The couple was tested for the virus after returning from a trip to Indonesia on Feb. 23. They developed what grew into a very distinctive, dry cough – like a fox or a deer barking – and reported it to the NHS helpline. They waited three days for a test. All the while, she wrote in the diary, she and her husband were thinking of the hundreds of people they recently had come into contact with at social and business events, from “High Court judges to football chiefs.”
Nurses in protective clothing visited their home on March 6 and took samples. The next day, they received the call with the positive test result, and later another call from an epidemiologist from Public Health England. Grenville said she was told the agency was only interested in people the couple had been in touch with when Grenville or her husband had recognizable symptoms.

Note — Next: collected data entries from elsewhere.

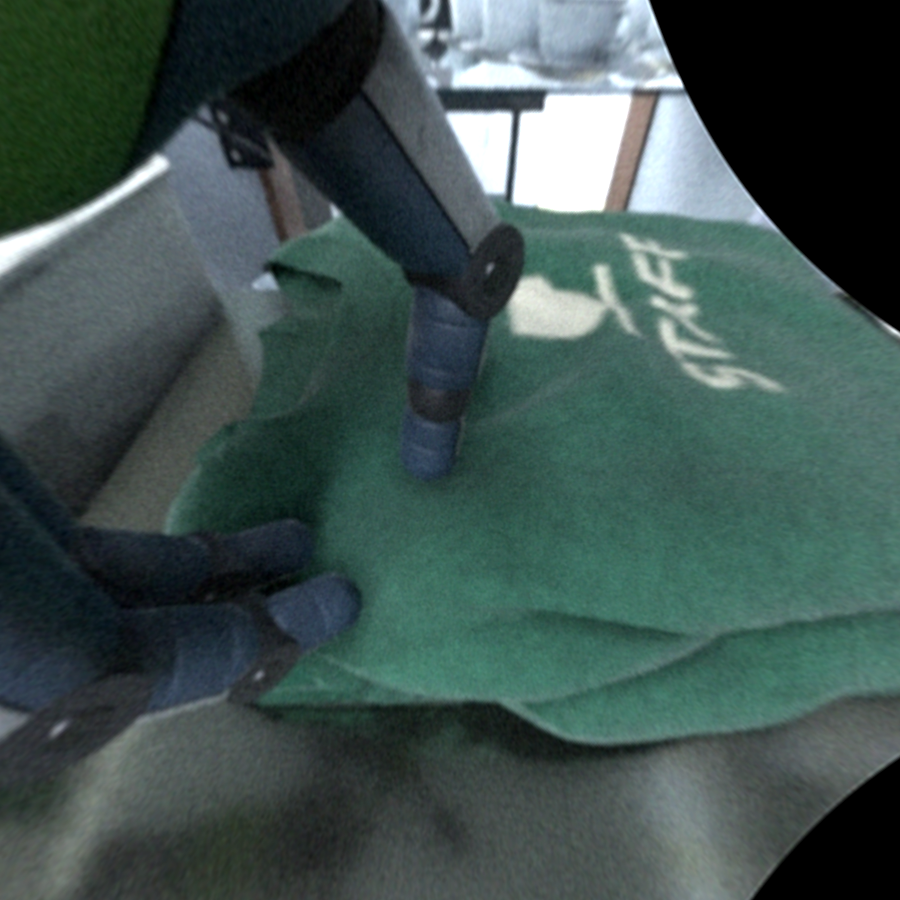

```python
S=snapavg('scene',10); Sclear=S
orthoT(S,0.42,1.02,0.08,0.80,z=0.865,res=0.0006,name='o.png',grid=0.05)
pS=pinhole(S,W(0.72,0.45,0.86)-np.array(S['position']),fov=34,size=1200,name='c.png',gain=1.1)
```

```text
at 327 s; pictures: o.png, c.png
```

At this point, Public Health England had been running a contact-tracing service for several weeks. When someone tested positive, they would get in touch and seek out potential contacts. In response to questions from Reuters, Public Health England said it couldn’t comment on individual cases, but, “We followed the contact-tracing guidance that was in place at the time. This guidance stated that contacts should be traced from the point of notification of symptoms. This has changed as the knowledge of the virus has grown.” Public Health England and the World Health Organization now recommend tracing contacts from two days before the onset of symptoms.
Even by March, Public Health England’s operation was under-resourced. Teams that usually dealt with food poisoning, measles or tuberculosis outbreaks had been drafted in.
According to two senior doctors who were directly involved, the Public Health England teams were asked to cover huge regions. They didn’t have the manpower to conduct serious contact tracing for measles, let alone COVID-19. Minutes of a February 18 meeting of the government’s top scientific advisory committee, the Scientific Advisory Group for Emergencies (SAGE), revealed that nationally Public Health England could then handle only five new cases per week. A spokesman for Public Health England told Reuters that reflected the complex international nature of early cases.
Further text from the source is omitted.